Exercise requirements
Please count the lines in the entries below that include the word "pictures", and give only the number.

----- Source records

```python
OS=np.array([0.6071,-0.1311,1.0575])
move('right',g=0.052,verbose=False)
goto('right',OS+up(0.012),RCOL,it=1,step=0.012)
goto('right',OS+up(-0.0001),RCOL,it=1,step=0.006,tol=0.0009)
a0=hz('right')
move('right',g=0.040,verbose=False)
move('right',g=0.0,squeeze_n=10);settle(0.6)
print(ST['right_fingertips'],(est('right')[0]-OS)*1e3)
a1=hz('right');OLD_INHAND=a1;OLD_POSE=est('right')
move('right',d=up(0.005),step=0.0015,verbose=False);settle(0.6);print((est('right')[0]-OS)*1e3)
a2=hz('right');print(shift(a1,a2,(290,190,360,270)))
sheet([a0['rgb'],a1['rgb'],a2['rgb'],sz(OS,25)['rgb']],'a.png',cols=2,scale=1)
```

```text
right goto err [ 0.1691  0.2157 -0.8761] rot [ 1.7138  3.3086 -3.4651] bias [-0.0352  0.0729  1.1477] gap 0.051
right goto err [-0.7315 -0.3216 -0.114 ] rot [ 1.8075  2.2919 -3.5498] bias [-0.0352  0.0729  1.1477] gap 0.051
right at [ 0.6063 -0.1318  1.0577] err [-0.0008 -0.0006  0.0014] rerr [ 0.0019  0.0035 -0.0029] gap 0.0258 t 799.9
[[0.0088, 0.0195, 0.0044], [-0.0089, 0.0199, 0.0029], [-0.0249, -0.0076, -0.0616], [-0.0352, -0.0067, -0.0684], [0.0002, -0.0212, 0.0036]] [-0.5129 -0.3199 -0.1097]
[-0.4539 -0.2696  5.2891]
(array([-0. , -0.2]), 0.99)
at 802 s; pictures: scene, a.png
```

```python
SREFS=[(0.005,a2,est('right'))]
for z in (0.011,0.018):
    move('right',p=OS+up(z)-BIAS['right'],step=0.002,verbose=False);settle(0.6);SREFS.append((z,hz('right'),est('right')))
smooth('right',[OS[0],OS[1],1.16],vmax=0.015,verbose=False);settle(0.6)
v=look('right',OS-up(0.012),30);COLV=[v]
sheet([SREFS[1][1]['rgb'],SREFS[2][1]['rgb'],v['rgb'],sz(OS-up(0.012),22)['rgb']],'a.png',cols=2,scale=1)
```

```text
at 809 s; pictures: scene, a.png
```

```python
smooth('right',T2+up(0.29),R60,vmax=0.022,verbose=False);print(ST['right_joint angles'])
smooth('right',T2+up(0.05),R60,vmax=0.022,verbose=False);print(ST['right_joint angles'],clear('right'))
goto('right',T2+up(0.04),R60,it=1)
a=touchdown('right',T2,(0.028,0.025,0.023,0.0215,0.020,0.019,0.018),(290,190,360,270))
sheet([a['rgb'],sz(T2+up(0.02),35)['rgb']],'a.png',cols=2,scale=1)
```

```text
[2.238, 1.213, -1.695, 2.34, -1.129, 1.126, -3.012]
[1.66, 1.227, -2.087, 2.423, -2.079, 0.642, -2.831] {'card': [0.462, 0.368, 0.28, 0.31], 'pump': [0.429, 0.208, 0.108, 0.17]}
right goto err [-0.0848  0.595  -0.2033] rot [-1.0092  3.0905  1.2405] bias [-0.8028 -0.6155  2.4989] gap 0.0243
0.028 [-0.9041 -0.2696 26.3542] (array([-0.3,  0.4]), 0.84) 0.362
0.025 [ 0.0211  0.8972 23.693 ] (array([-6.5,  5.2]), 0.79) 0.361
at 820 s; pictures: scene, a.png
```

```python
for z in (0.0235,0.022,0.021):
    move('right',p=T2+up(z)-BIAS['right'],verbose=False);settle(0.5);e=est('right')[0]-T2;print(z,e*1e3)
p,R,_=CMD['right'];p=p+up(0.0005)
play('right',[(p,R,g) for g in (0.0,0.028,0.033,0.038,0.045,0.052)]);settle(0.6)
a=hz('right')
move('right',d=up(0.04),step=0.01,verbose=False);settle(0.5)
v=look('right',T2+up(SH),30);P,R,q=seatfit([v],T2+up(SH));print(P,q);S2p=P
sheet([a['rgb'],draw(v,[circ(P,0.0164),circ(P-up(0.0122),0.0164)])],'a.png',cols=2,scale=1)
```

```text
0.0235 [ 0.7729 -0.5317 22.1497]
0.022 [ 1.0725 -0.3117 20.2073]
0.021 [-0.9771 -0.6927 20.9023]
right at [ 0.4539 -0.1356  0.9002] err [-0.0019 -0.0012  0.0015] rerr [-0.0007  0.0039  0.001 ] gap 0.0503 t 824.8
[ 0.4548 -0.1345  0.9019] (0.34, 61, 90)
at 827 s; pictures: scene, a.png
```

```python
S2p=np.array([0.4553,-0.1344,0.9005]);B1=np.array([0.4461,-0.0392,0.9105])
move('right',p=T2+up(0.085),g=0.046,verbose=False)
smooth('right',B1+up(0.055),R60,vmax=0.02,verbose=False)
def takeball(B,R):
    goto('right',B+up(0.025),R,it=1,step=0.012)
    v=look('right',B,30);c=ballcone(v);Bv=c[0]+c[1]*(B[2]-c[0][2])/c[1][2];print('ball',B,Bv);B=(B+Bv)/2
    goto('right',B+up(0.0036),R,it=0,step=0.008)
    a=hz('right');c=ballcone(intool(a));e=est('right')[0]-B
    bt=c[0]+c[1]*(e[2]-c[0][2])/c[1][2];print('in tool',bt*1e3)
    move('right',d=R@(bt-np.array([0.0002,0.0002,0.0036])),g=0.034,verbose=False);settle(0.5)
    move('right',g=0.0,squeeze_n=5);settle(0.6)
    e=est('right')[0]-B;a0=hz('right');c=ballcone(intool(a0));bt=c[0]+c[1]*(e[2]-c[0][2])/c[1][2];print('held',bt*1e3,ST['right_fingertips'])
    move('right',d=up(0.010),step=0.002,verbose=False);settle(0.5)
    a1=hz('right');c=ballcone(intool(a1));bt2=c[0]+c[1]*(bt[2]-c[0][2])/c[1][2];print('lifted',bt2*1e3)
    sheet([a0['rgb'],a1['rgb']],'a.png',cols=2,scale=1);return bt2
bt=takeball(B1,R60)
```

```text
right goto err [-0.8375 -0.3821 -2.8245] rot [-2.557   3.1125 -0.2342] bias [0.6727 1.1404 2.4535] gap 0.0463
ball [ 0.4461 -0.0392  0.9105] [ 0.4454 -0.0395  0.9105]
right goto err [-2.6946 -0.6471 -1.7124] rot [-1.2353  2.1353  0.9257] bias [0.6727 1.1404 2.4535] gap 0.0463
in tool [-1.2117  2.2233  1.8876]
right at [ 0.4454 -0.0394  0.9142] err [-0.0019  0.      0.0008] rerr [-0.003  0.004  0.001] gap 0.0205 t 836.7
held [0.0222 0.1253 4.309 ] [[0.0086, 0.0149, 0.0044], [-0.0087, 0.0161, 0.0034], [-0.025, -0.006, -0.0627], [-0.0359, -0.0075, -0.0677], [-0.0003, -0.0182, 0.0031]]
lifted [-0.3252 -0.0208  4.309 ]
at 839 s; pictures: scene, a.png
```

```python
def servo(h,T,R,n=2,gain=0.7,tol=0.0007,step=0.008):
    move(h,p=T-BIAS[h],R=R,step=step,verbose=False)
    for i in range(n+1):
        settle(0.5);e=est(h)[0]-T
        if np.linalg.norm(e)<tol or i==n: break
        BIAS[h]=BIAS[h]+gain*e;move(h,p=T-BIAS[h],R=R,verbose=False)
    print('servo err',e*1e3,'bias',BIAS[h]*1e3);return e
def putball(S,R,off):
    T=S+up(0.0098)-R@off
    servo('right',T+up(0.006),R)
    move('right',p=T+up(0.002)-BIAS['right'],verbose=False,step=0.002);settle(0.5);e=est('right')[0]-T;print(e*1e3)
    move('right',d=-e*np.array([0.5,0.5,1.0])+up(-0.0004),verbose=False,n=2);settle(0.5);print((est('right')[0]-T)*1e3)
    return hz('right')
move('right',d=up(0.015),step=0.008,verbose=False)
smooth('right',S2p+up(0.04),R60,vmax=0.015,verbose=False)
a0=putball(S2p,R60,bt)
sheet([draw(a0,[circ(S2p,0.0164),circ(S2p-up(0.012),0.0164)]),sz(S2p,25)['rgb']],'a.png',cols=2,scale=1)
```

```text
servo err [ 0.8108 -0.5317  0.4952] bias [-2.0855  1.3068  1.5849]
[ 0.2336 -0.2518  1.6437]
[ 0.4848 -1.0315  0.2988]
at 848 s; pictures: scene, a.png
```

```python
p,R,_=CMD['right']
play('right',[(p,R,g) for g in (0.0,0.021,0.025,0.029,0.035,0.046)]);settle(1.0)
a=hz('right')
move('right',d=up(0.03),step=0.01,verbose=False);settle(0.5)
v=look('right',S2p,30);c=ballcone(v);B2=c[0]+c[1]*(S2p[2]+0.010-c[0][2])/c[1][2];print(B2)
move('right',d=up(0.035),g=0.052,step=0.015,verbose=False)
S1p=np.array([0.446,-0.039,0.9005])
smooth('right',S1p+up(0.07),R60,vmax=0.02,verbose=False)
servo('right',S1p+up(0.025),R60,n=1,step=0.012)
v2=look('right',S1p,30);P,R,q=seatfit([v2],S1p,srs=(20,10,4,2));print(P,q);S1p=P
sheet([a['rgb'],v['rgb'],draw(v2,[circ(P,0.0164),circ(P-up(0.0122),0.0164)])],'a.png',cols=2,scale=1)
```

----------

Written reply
6